December 18, 2003 Edition 21 Volume 1
 

A multi-cultural society

an interview with  Kemal Kirisci

BI: What are the origins of the Turkish Kurdish issue?

Kirisci: The origins lie in the effort of the Turkish state in the 1920s and 1930s to construct a Turkish national identity and engage in nation building in a geography that lacked a homogenious national identity. Turks referred to the Kurds as "Mountain Turks" rather than acknowledge or recognize that they have a separate cultural ethnic identity, just like Arabs, Bosnians and others living in this geography.

The Kurdish leaders in east and southeastern Anatolia resisted this nation building process, as well as the efforts to build a centralized state. This resistance led to a series of rebellions. By the late 1930s, the Turkish state had succeeeded in suppressing them and by the post-World War II period the state had achieved a reasonable sense of national identity in most of Turkey with the possible exception of Kurdish-populated areas. There were also many Kurds who integrated themselves into the larger Turkish society, including many who made it to the highest echelons of the state apparatus.

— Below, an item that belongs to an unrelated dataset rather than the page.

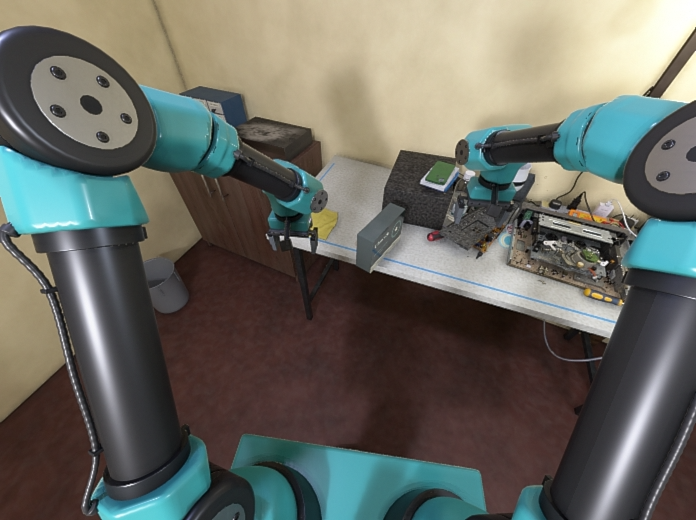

BI: And in recent decades?

Kirisci: Starting from the 1960s, with the rise of left wing groups in Turkey, some began to address the Kurdish question, particularly in the context of class conflict, imperialism and colonization. The late 1970s saw a polarization between the Turkish and the Kurdish left-wing groups and it was in this context that the infamous PKK (Kurdish Workers Party) emerged. From the mid-'80s the PKK waged an armed struggle against the Turkish state with the declared intention of setting up a Marxist-Leninist Kurdish state covering the geographic areas populated by Kurds in Turkey as well as in neighboring countries, especially Iran and Iraq. The first Gulf crisis enabled them to acquire bases from which they could coordinate larger guerilla-type infiltrations into Turkey, while in some of the urban centers of southeastern Anatolia they attempted to organize urban uprisings. By 1993, the PKK was claiming liberated areas in some of these urban centers. This was the period when the Turkish state's authority in the area was most deeply challenged. Subsequently the Turkish security forces, sometimes at a high cost in human rights violations, mounted a counter-offensive that gradually undermined the PKK's control. By 1995-96, Turkey was coming under heavy criticism from the international community, particularly in western Europe where large Kurdish diasporas had formed, and in the United States.

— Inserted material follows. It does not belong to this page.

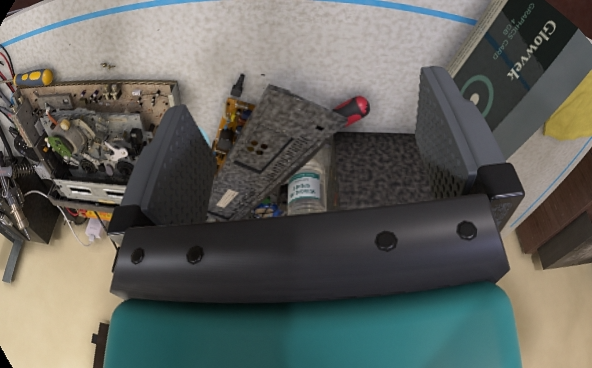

By 1998, the Turkish security forces had generally isolated the PKK into parts of northern Iraq, where the Turkish military set up its own presence, while the leadership of the PKK resided in Syria. In the fall of 1998, Turkey's threat to intervene militarily in Syria if the authorities did not turn over Abdullah Ocalan, leader of the PKK, obliged Damascus to force Ocalan to leave. The Turkish secret service eventually apprehended Ocalan with American assistance as he left the Greek Embassy in Nairobi, Kenya.

In his trial in the late spring of 1999, Ocalan revealed embarrassing information about the extent of international support he had received, including that from Syria and NATO countries. In a volte face, he also declared that he had been mistaken, and wished from now on to work to solve the problem within a democratic Turkey, [thus] abandoning the PKK's previous agendas of secession or territorial autonomy.

BI: What changes have taken place since then in the status of Turkish Kurds?

Kirisci: The year 1999 was critical. Greek-Turkish relations slowly but surely began to move toward rapprochement, Prime Minister Bulent Ecevit supported political reforms in Turkey, and Germany advocated European Union membership for Turkey if it fulfilled the Copenhagen criteria. Among the criteria that Turkey had to fulfill before membership negotiations could start was the requirement that it allow education and broadcasting in mother tongue languages other than Turkish. In December 2002, the EU offered December 2004 as the date for a decision regarding membership negotiations, the basis being a judgement on whether Turkey had implemented reforms.

It is in the context of this formulation that the government's approach to the Kurdish question becomes important. Turkish society has always been conscious of the presence of a Kurdish identity; the Turkish state is now beginning to reconcile itself to the fact that Turkey is, after all, a multicultural society. There are those who still resist, but by and large these reforms regarding Kurdish identity are recognized. There are also Kurdish groups that seek to push the reforms beyond what is called for.

BI: Can you illustrate the success of reforms?

Kirisci: Here is a striking example of how far we've come. In early November of this year, a conference on Kurdish literature was held in Diyarbakir. When the local police authorities tried to raid the conference, arguing it violated Turkish law, the organizers persuaded the police chief that under new laws the police had to get a warrant before entering the conference site. The police backed down, were then denied the warrant, and the conference continued.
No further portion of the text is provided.